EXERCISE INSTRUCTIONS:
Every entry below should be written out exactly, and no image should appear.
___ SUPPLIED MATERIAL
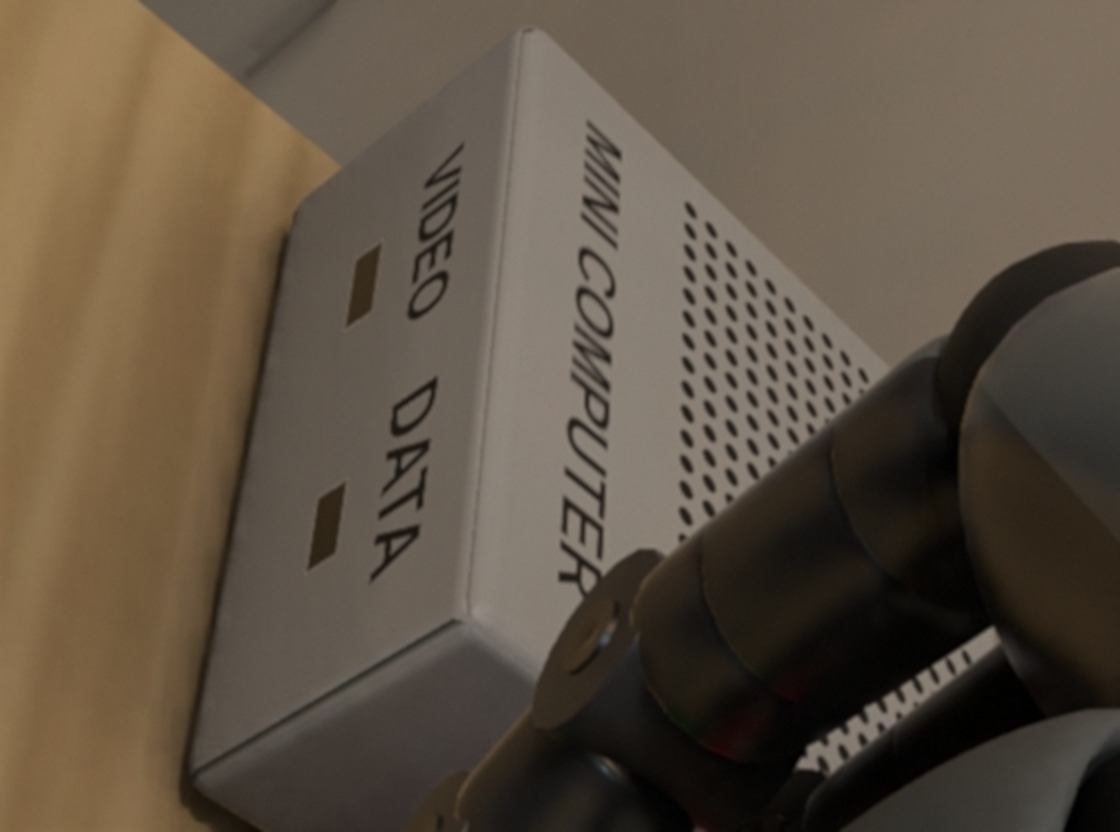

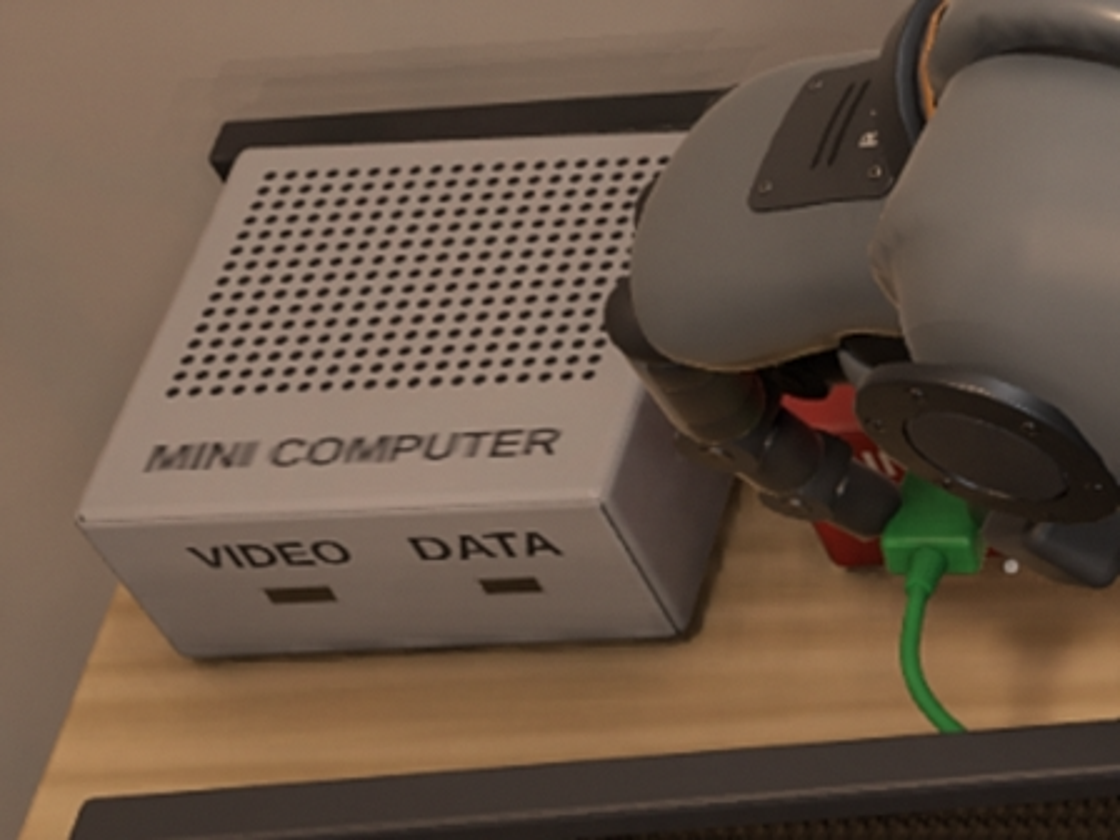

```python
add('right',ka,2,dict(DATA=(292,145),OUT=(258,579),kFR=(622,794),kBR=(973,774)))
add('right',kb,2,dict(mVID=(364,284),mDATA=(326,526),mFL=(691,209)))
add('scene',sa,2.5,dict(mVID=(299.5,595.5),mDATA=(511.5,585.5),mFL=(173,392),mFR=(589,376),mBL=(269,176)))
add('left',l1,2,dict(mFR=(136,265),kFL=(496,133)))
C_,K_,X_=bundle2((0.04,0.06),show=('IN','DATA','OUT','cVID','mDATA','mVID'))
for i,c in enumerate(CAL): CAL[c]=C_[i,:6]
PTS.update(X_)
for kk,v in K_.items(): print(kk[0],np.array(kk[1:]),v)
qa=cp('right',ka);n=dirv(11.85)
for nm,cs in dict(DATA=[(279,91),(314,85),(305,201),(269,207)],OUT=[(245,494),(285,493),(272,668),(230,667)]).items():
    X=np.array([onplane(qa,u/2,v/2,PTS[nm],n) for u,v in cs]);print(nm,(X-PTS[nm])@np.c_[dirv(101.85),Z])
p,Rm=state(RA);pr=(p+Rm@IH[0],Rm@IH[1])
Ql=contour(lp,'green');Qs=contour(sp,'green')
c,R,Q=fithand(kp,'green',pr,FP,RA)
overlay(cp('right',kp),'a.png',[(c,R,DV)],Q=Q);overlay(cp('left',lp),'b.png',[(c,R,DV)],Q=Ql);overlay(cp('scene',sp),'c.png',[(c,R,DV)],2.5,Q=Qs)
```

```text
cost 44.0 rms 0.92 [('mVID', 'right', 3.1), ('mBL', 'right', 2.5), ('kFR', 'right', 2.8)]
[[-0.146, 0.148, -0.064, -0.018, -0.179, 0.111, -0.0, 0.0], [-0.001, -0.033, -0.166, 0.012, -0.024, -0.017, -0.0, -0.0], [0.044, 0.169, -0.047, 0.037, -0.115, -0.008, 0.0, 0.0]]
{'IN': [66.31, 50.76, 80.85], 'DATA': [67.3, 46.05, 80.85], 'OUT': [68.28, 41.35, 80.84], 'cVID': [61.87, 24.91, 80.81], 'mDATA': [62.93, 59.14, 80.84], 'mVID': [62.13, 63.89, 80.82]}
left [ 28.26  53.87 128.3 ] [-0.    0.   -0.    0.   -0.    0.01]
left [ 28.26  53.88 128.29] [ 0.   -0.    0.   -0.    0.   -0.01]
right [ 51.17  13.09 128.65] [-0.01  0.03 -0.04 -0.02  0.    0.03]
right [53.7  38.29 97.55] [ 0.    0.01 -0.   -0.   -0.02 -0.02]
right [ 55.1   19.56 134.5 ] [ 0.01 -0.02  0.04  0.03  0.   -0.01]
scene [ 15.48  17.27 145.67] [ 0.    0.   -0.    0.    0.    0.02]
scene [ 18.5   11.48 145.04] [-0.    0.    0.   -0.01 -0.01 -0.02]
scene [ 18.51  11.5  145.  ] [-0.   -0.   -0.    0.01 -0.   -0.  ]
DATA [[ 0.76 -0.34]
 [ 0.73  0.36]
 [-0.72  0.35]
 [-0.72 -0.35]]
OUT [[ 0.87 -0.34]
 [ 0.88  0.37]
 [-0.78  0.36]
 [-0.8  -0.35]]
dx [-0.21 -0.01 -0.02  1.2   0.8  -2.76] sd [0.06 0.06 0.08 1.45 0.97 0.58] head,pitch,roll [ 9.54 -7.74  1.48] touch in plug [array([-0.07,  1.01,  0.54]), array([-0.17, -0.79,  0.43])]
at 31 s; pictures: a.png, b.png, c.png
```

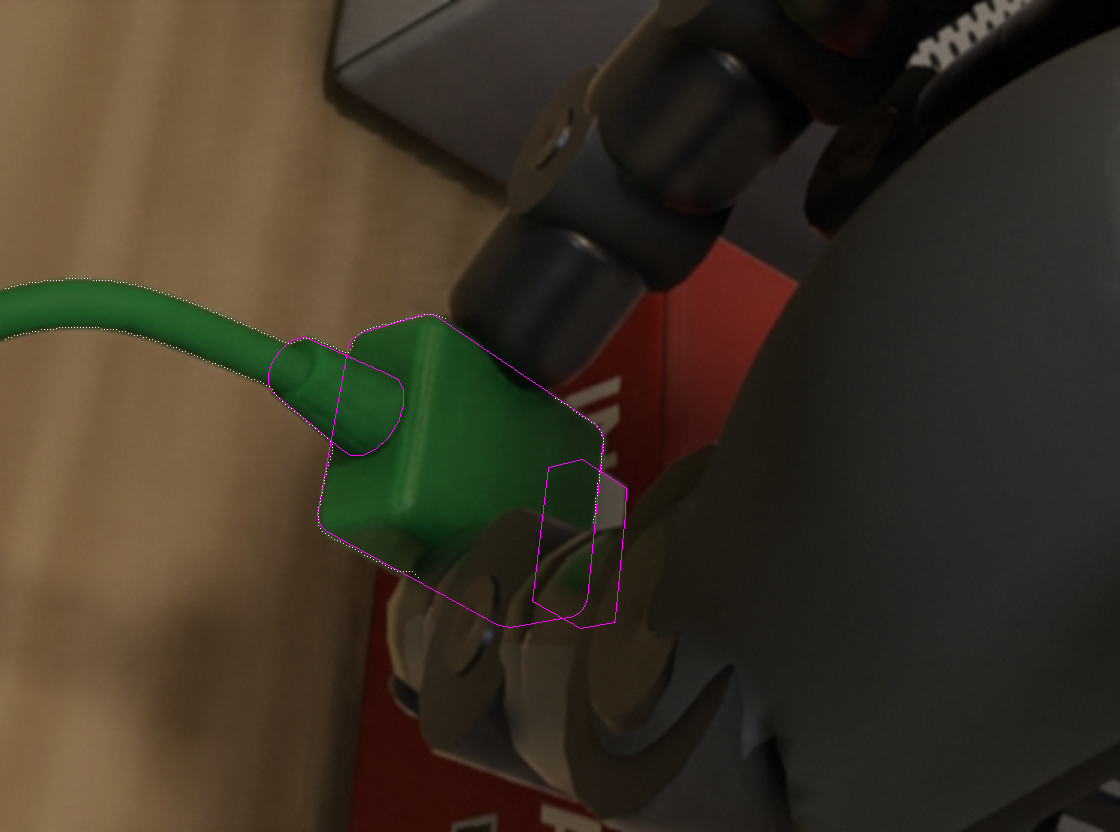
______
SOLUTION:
```python
add('right',ka,2,dict(DATA=(292,145),OUT=(258,579),kFR=(622,794),kBR=(973,774)))
add('right',kb,2,dict(mVID=(364,284),mDATA=(326,526),mFL=(691,209)))
add('scene',sa,2.5,dict(mVID=(299.5,595.5),mDATA=(511.5,585.5),mFL=(173,392),mFR=(589,376),mBL=(269,176)))
add('left',l1,2,dict(mFR=(136,265),kFL=(496,133)))
C_,K_,X_=bundle2((0.04,0.06),show=('IN','DATA','OUT','cVID','mDATA','mVID'))
for i,c in enumerate(CAL): CAL[c]=C_[i,:6]
PTS.update(X_)
for kk,v in K_.items(): print(kk[0],np.array(kk[1:]),v)
qa=cp('right',ka);n=dirv(11.85)
for nm,cs in dict(DATA=[(279,91),(314,85),(305,201),(269,207)],OUT=[(245,494),(285,493),(272,668),(230,667)]).items():
    X=np.array([onplane(qa,u/2,v/2,PTS[nm],n) for u,v in cs]);print(nm,(X-PTS[nm])@np.c_[dirv(101.85),Z])
p,Rm=state(RA);pr=(p+Rm@IH[0],Rm@IH[1])
Ql=contour(lp,'green');Qs=contour(sp,'green')
c,R,Q=fithand(kp,'green',pr,FP,RA)
overlay(cp('right',kp),'a.png',[(c,R,DV)],Q=Q);overlay(cp('left',lp),'b.png',[(c,R,DV)],Q=Ql);overlay(cp('scene',sp),'c.png',[(c,R,DV)],2.5,Q=Qs)
```

```text
cost 44.0 rms 0.92 [('mVID', 'right', 3.1), ('mBL', 'right', 2.5), ('kFR', 'right', 2.8)]
[[-0.146, 0.148, -0.064, -0.018, -0.179, 0.111, -0.0, 0.0], [-0.001, -0.033, -0.166, 0.012, -0.024, -0.017, -0.0, -0.0], [0.044, 0.169, -0.047, 0.037, -0.115, -0.008, 0.0, 0.0]]
{'IN': [66.31, 50.76, 80.85], 'DATA': [67.3, 46.05, 80.85], 'OUT': [68.28, 41.35, 80.84], 'cVID': [61.87, 24.91, 80.81], 'mDATA': [62.93, 59.14, 80.84], 'mVID': [62.13, 63.89, 80.82]}
left [ 28.26  53.87 128.3 ] [-0.    0.   -0.    0.   -0.    0.01]
left [ 28.26  53.88 128.29] [ 0.   -0.    0.   -0.    0.   -0.01]
right [ 51.17  13.09 128.65] [-0.01  0.03 -0.04 -0.02  0.    0.03]
right [53.7  38.29 97.55] [ 0.    0.01 -0.   -0.   -0.02 -0.02]
right [ 55.1   19.56 134.5 ] [ 0.01 -0.02  0.04  0.03  0.   -0.01]
scene [ 15.48  17.27 145.67] [ 0.    0.   -0.    0.    0.    0.02]
scene [ 18.5   11.48 145.04] [-0.    0.    0.   -0.01 -0.01 -0.02]
scene [ 18.51  11.5  145.  ] [-0.   -0.   -0.    0.01 -0.   -0.  ]
DATA [[ 0.76 -0.34]
 [ 0.73  0.36]
 [-0.72  0.35]
 [-0.72 -0.35]]
OUT [[ 0.87 -0.34]
 [ 0.88  0.37]
 [-0.78  0.36]
 [-0.8  -0.35]]
dx [-0.21 -0.01 -0.02  1.2   0.8  -2.76] sd [0.06 0.06 0.08 1.45 0.97 0.58] head,pitch,roll [ 9.54 -7.74  1.48] touch in plug [array([-0.07,  1.01,  0.54]), array([-0.17, -0.79,  0.43])]
at 31 s; pictures: a.png, b.png, c.png
```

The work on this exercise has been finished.